Level 3 (17 Credits)
Answers (13)
  • Why in God's name would you help a man like that get out of jail.... so he can rob more people????
    WHY would you expose your daughter to a man like that???
    You already made a horrible mistake by having a baby with this man... at least keep her around moral people and not HIM.
    Biology does NOT make a father.
    Anonymous

    Answer by Anonymous at 11:57 PM on Apr. 18, 2011

  • I felt the same confusion years ago. I decided to help the dad and it was the worst mistake I ever made. If I had it to do again I'd walk away.
    admckenzie

    Answer by admckenzie at 11:57 PM on Apr. 18, 2011

  • Help him as in help pay his lawyer? I personally think he is in there for a reason and needs to serve the time. Lawyers will take whatever money you throw at them, but this is not your fight.
    txdaniella

    Answer by txdaniella at 11:58 PM on Apr. 18, 2011

  • To whoever answered anonymously- it was not a planed pregnancy and he never acted like that or did things like that when i was with him.

    To admckenzie- Thank you for helping answer my question.

    To txdaniella- I dont really know what he meant by help his friends but if he did mean pay his lawyer i will not do because i can not financially afford to pay his lawyer then him still get the maximum amount of time which would be 25 years.
    mommy.mode1993

    Comment by mommy.mode1993 (original poster) at 12:08 AM on Apr. 19, 2011

  • Well regardless to anything he is still your childs father, and whether he gets out with or without your help in the future whether its 5 yrs or 25yrs your boyfriend will have to get used to the fact that he is her biological father and will probably at some point try to contact his daughter- thats something anyone with a step child should prepare themselves for, and in the long run it will be your daughters choice as she gets to an appropriate age as to whether she wants to give him that chance or not.
    Princess_s21

    Answer by Princess_s21 at 12:15 AM on Apr. 19, 2011

  • and as to whether you help or not, thats entirely upto you, you have to think about how you feel in your heart and mind, you know more about his case and him as a person that any of us on here do, good luck with your decision.
    Princess_s21

    Answer by Princess_s21 at 12:17 AM on Apr. 19, 2011

  • If your daughter has never seen him, I say, try to establish a relationship, but don't help him out of jail...Let her write letters, send pictures, draw pictures, etc. Personally, I feel that yes, he is her father. But he has shown a violent and immoral side, and it'd probably be best to limit that contact until he can show/prove that he's changed.

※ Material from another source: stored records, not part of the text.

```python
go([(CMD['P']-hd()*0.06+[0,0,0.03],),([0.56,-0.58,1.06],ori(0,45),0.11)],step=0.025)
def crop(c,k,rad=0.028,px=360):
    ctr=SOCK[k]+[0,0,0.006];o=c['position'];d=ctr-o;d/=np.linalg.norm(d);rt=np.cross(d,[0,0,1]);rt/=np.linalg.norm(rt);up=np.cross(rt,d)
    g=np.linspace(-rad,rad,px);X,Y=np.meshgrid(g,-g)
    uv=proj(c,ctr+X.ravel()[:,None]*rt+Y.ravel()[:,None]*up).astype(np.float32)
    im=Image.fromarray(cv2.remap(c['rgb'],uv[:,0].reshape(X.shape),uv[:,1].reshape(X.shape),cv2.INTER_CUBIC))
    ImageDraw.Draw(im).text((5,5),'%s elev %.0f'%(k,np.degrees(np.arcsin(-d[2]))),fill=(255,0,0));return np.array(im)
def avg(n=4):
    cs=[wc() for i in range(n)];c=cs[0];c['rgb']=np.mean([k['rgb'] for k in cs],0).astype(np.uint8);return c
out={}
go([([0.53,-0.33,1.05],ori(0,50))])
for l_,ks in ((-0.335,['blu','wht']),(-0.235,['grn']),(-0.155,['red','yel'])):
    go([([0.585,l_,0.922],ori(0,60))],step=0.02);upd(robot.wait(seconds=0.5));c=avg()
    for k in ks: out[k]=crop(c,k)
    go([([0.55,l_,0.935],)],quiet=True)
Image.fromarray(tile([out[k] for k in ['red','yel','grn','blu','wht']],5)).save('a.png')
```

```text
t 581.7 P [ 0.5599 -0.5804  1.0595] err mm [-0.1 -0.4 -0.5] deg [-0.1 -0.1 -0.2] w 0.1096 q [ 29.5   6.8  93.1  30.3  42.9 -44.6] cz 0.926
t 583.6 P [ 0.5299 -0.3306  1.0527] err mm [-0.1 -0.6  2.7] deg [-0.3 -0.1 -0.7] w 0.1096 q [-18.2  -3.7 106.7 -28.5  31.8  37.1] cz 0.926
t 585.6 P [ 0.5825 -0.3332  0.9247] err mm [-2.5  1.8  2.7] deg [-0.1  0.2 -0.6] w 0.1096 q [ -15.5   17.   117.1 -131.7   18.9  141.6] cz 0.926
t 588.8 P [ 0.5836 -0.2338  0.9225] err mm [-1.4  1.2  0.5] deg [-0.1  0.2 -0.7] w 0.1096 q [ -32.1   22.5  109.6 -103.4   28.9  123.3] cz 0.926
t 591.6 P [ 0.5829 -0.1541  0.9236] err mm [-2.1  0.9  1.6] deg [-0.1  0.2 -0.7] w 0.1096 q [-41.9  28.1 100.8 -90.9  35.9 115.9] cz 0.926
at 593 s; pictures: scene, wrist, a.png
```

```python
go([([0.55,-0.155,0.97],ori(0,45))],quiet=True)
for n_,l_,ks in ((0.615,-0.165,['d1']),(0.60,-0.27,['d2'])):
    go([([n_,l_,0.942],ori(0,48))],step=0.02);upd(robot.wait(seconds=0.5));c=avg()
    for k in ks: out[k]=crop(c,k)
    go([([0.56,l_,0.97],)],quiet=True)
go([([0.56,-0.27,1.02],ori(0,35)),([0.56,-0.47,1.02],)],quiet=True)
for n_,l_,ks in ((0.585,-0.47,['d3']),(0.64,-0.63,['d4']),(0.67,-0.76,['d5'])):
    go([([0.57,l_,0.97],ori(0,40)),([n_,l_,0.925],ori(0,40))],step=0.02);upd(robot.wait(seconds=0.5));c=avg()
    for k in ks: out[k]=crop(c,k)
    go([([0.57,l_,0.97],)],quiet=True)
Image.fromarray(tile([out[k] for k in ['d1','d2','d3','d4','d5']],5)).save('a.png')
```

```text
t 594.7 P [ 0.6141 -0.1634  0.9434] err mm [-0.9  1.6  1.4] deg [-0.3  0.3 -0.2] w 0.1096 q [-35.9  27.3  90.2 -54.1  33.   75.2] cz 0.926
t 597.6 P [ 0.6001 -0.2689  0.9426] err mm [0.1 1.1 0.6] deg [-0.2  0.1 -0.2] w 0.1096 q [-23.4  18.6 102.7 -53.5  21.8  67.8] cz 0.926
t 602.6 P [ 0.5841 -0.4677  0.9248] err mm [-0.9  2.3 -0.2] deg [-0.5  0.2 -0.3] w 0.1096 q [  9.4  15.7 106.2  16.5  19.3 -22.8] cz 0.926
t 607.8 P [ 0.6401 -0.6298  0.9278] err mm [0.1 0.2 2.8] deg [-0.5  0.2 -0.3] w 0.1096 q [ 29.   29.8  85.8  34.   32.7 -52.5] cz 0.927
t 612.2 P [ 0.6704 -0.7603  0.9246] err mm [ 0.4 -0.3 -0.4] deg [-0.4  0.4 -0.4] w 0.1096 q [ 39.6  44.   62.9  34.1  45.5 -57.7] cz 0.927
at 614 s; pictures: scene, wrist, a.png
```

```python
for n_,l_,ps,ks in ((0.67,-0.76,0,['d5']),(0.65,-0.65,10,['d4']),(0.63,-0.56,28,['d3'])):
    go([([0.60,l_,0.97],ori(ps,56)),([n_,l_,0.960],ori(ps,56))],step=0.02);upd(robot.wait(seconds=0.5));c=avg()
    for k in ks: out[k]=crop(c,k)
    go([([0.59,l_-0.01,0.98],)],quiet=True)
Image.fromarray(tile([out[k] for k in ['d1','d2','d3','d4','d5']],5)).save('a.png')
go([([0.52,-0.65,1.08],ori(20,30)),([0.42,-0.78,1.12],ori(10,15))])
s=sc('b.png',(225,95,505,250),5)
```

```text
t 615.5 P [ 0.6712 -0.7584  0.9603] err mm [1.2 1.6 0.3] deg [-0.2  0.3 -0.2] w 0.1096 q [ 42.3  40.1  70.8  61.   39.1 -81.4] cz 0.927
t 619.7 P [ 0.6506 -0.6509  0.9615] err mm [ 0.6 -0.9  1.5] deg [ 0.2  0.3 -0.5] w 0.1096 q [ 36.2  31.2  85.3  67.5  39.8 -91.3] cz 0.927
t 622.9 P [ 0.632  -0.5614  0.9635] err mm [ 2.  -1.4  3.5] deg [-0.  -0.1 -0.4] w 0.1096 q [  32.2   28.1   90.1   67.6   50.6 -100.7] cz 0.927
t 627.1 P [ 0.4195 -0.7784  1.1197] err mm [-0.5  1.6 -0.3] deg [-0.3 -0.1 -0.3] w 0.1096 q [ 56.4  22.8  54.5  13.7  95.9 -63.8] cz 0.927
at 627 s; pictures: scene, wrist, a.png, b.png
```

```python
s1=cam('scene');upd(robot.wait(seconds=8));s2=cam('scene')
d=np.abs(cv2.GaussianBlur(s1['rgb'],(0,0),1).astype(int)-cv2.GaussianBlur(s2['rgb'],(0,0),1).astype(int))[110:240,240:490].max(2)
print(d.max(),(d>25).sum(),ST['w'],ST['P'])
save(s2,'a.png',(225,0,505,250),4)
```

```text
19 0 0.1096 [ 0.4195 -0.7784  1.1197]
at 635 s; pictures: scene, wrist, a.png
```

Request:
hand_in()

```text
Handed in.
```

    Best of luck to you and your girl!
    laird6372

    Answer by laird6372 at 12:27 AM on Apr. 19, 2011

  • To princess- He understands the part of her dad at some point will try to see her because my oldest daughter always goes with her dad but i think what makes him more comfortable because her gma is the one who always picks her up. And thank you for helping answer my question.
    mommy.mode1993

    Comment by mommy.mode1993 (original poster) at 12:28 AM on Apr. 19, 2011

  • To laird- Thank you for the advice and for helping answer my question.
    mommy.mode1993

    Comment by mommy.mode1993 (original poster) at 12:31 AM on Apr. 19, 2011

  • Okay first off....dont help a man get out of jail. he's in there for a reason. Even though it was robbery, he could still hurt your daughter. you never know. another thing is....this is about your daughter's best interest. if he's not a good fit for a dad then don't do it. its okay to let him be involved. but hes in jail for now.